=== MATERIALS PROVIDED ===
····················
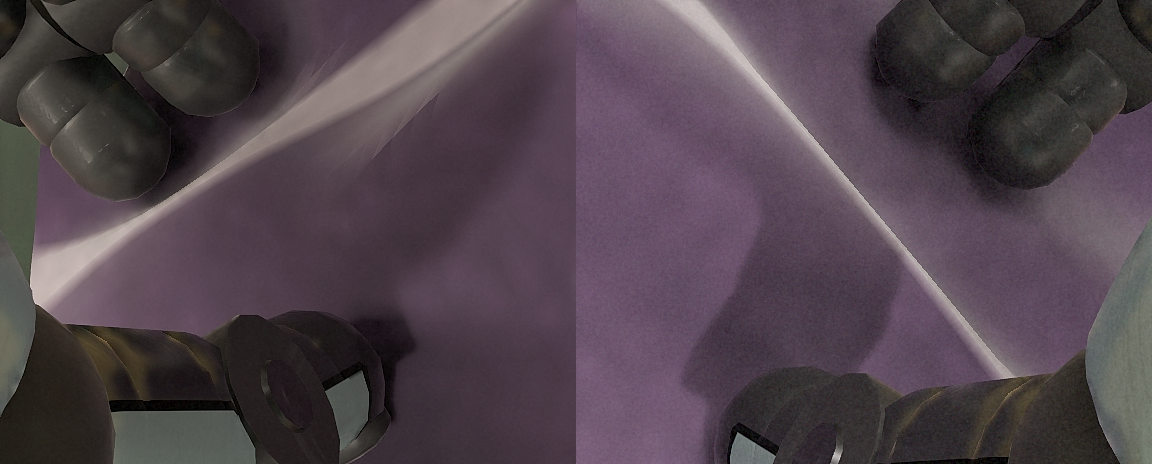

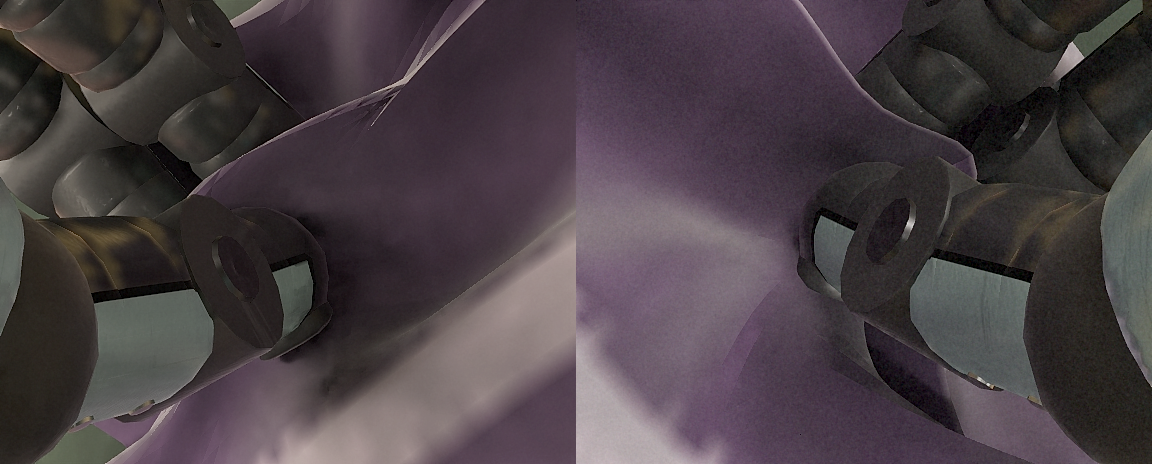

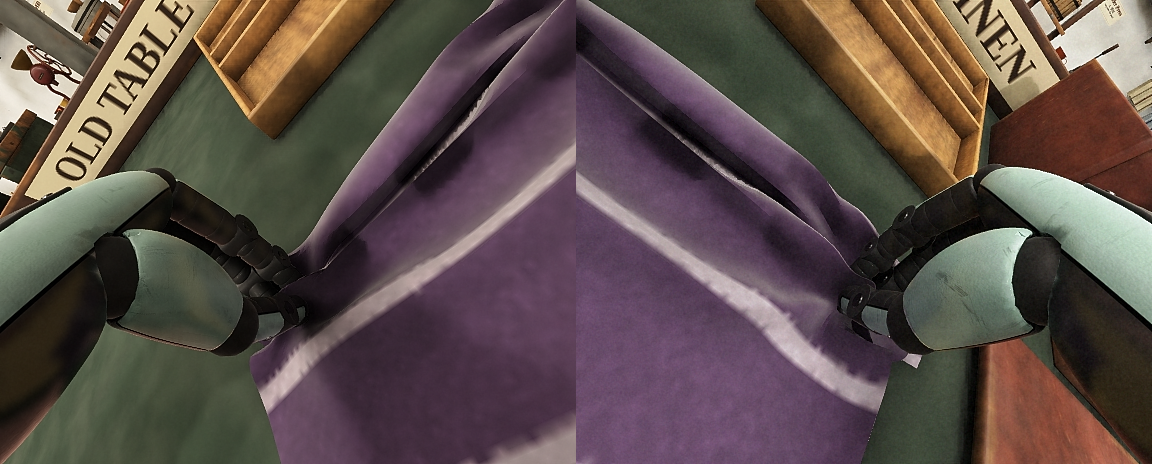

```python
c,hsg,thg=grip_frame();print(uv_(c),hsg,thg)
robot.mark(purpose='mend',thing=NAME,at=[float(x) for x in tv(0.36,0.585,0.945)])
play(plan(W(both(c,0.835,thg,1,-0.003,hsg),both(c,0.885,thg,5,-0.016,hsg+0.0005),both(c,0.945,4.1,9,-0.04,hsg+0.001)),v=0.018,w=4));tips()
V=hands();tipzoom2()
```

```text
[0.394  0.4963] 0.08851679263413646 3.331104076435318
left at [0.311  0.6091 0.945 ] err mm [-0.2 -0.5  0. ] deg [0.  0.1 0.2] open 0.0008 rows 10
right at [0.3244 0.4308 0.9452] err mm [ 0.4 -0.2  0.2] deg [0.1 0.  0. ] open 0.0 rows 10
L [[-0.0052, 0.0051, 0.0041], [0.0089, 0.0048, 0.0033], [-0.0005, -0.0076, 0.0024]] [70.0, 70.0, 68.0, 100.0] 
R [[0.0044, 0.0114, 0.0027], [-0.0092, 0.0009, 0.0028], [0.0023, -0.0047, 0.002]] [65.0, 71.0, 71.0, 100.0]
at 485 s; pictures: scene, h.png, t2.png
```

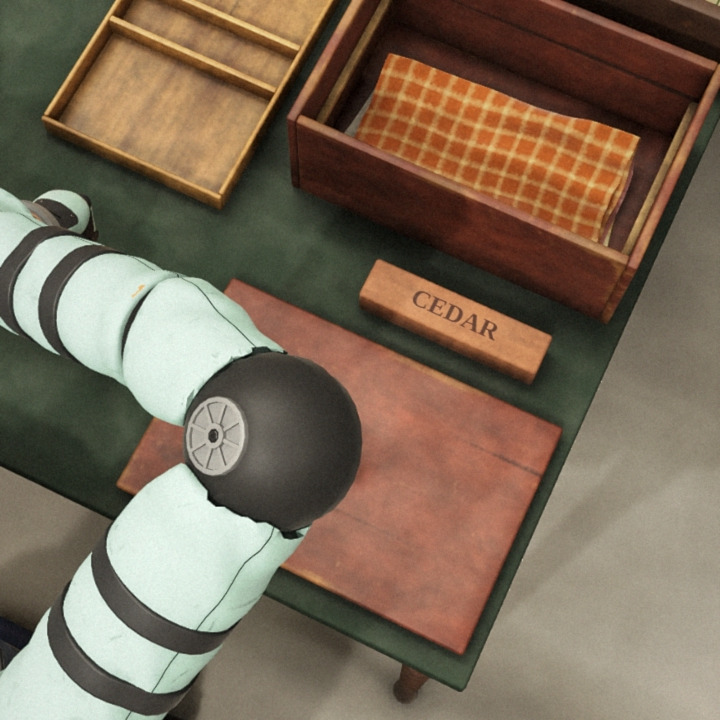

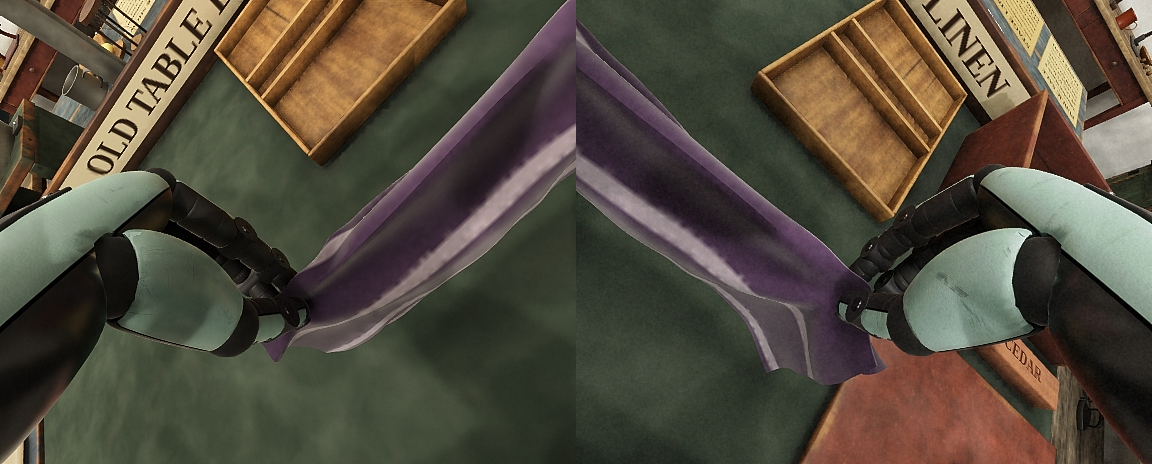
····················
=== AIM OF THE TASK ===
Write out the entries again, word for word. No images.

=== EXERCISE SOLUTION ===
```python
c,hsg,thg=grip_frame();print(uv_(c),hsg,thg)
robot.mark(purpose='mend',thing=NAME,at=[float(x) for x in tv(0.36,0.585,0.945)])
play(plan(W(both(c,0.835,thg,1,-0.003,hsg),both(c,0.885,thg,5,-0.016,hsg+0.0005),both(c,0.945,4.1,9,-0.04,hsg+0.001)),v=0.018,w=4));tips()
V=hands();tipzoom2()
```

```text
[0.394  0.4963] 0.08851679263413646 3.331104076435318
left at [0.311  0.6091 0.945 ] err mm [-0.2 -0.5  0. ] deg [0.  0.1 0.2] open 0.0008 rows 10
right at [0.3244 0.4308 0.9452] err mm [ 0.4 -0.2  0.2] deg [0.1 0.  0. ] open 0.0 rows 10
L [[-0.0052, 0.0051, 0.0041], [0.0089, 0.0048, 0.0033], [-0.0005, -0.0076, 0.0024]] [70.0, 70.0, 68.0, 100.0] 
R [[0.0044, 0.0114, 0.0027], [-0.0092, 0.0009, 0.0028], [0.0023, -0.0047, 0.002]] [65.0, 71.0, 71.0, 100.0]
at 485 s; pictures: scene, h.png, t2.png
```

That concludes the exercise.